How did the out-of-state activists protesting the Dakota Access oil pipeline arrive at the North Dakota site? How were the sleeping bags they will use when the high plains winter arrives manufactured and shipped to the stores at which they were purchased? What are the plastics made of in the phones they have been using at Standing Rock, North Dakota?
Many things make the global economy possible, but a major one, unfortunately, continues to be oil. The world is addicted to crude because it is energy dense and easy to transport. Practically nothing the modern U.S. does — including protesting an oil pipeline — would be possible without it. This inescapable fact means that demand is huge. And if there is a market, suppliers will attempt to meet that demand, in all sorts of ways. In and around North Dakota, that has meant sucking it from underground shale formations and transporting it out of the area by truck and train. Pipeline transport would make it safer.
A significant number of those protesting Dakota Access are doing so because they feel the project has infringed on the rights of local tribes. Federal courts and the Obama administration are in the process of sorting that out, though the fact that the pipeline would not be built on reservation land and follows the route of an existing gas line undercuts their case.
Even so, environmental activists have latched onto the cause, styling it “the new Keystone.” We do not fault anyone for objecting to global oil dependence. The world must burn continually less to combat climate change. But that transition should be orderly and predictable. If anti-pipeline activism has much impact on the global oil equation, it is to promote short-term volatility in the oil market, making it marginally more prone to temporary price shocks that hurt lower-income people the most.
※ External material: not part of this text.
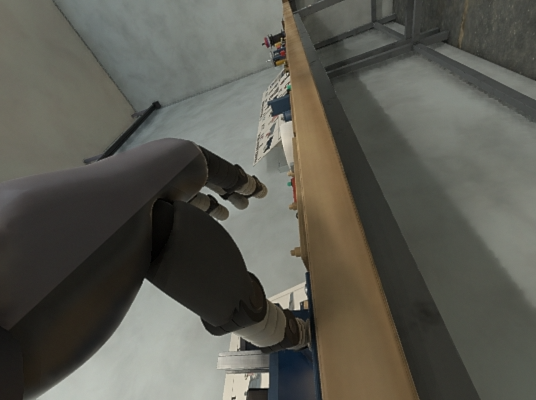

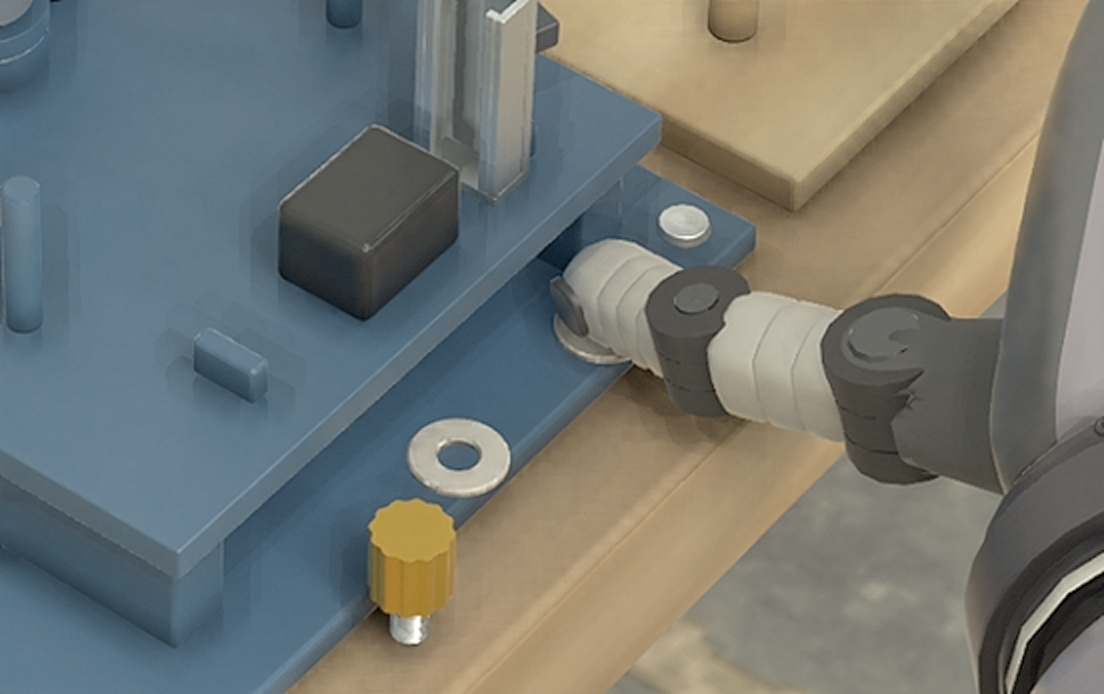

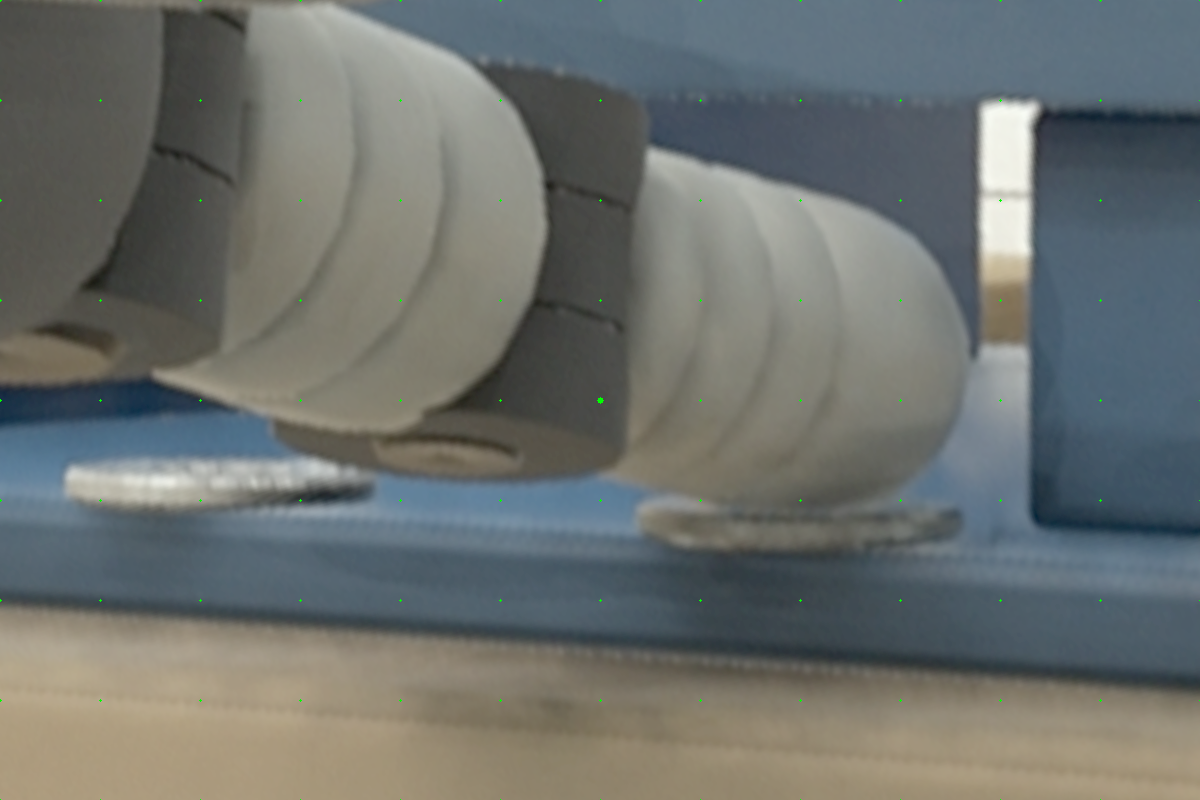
In the long term, piecemeal activism accomplishes little, because it does not shift underlying demand for fuel. As long as people demand oil, the incentive for someone, somewhere to meet that demand will compel entrepreneurial people to supply it. Doing so is not particularly hard: A massive global oil supply network already exists. Even in places environmentalists try to cordon off, they can be only partially successful: As environmentalists took down the Keystone XL pipeline, oil train and truck transport boomed, posing much more danger to the surrounding environment than that pipeline would have.
The activists are right about the danger of climate change. They could make a real impact if they channeled their energy into protecting and enhancing President Barack Obama’s fuel efficiency standards, which will cut U.S. gasoline demand over time by forcing cars and trucks to use less oil, and enacting a carbon tax that would make alternatives to coal and oil steadily more competitive.